İlk ÖZETİ| yaptıklarında şaşırdık ama “Canım iklim krizine dikkat çektiler, böylece konuşulmuş oldu” denildi. “Zaten tablonun önünde koruma camı varmış, zarar da verilmemiş” diye savunanlar çıktı. Bugün hoş görürsünüz yarın yakmaya kalkarlar, bu işin tadı kaçtı. Şimdi her gün bir vandallık, barbarlık haberiyle karşılaşıyoruz: dünyanın en ünlü müzelerinin bu kadar korunaksız olması da şaşırtıcı? Son olarak Lahey’de, Mauritshuis Müzesi’nde sergilenen Hollandalı ressam Johannes Vermeer’in başyapıtlarından biri olan “İnci Küpeli Kız” tablosuna bir aktivist diyemeyeceğim artık, barbar, kafasını yapıştırmış! Kısa zamanda müdahale edilerek tutuklanmış.

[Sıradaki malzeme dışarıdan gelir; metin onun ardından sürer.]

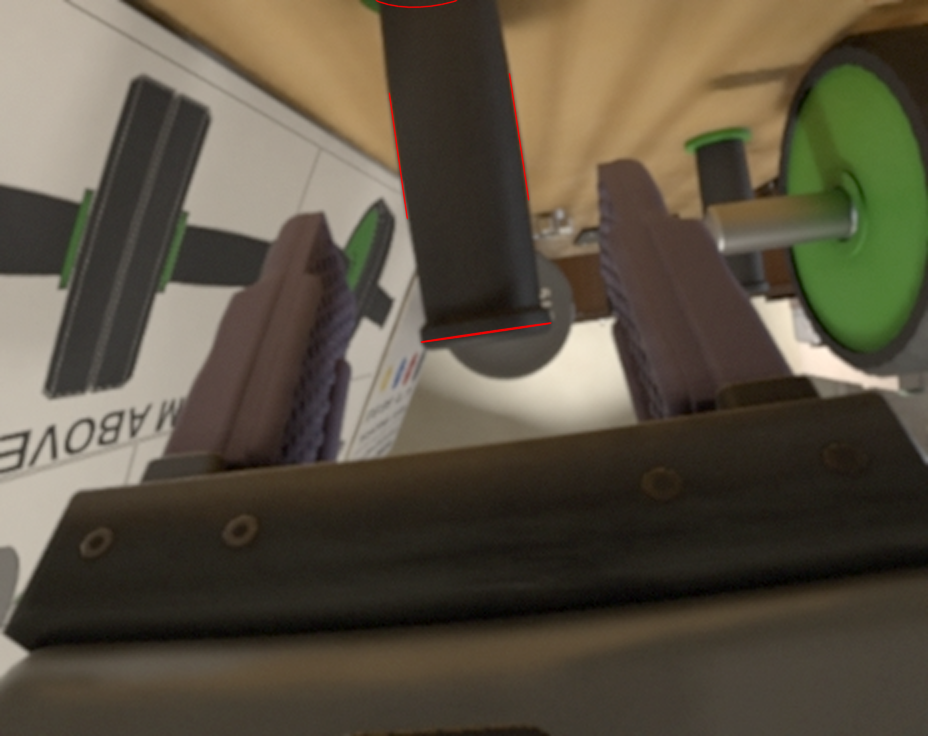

Bundan önce de Almanya’daki “Letzte Generation” isimli çevreci gruptan iki kişi, Postsdam şehrindeki Barberini Müzesi’nde sergilenen Fransız ressam Claude Monet’in “Saman Yığınları” tablosuna patates püresi fırlattı.
ÖNLEMLER SIKLAŞACAK
Bir başka vandallık da Londra’da “Just Stop Oil” topluluğu üyelerinden geldi. Van Gogh’un Ulusal Galeri’de sergilenen “Sunflowers” ayçicekleri tablosuna domates çorbası fırlattılar. İngiltere hükümetinin tüm yeni petrol ve gaz projelerini durdurması için yapılan eylemin ardından aktivistler tutuklandı. Müze ve galeri yetkililerinin önlemlerini sıklaştırması, sadece gezginlerin işini zorlaştıracak. Bunlara yapılacak en iyi önlem ise hoşgörü değil, kamuoyunun tepki göstermesi olmalı diye düşünüyorum. Sanata zarar vermek, iyi niyetle de olsa, bir eylem biçimi olamaz!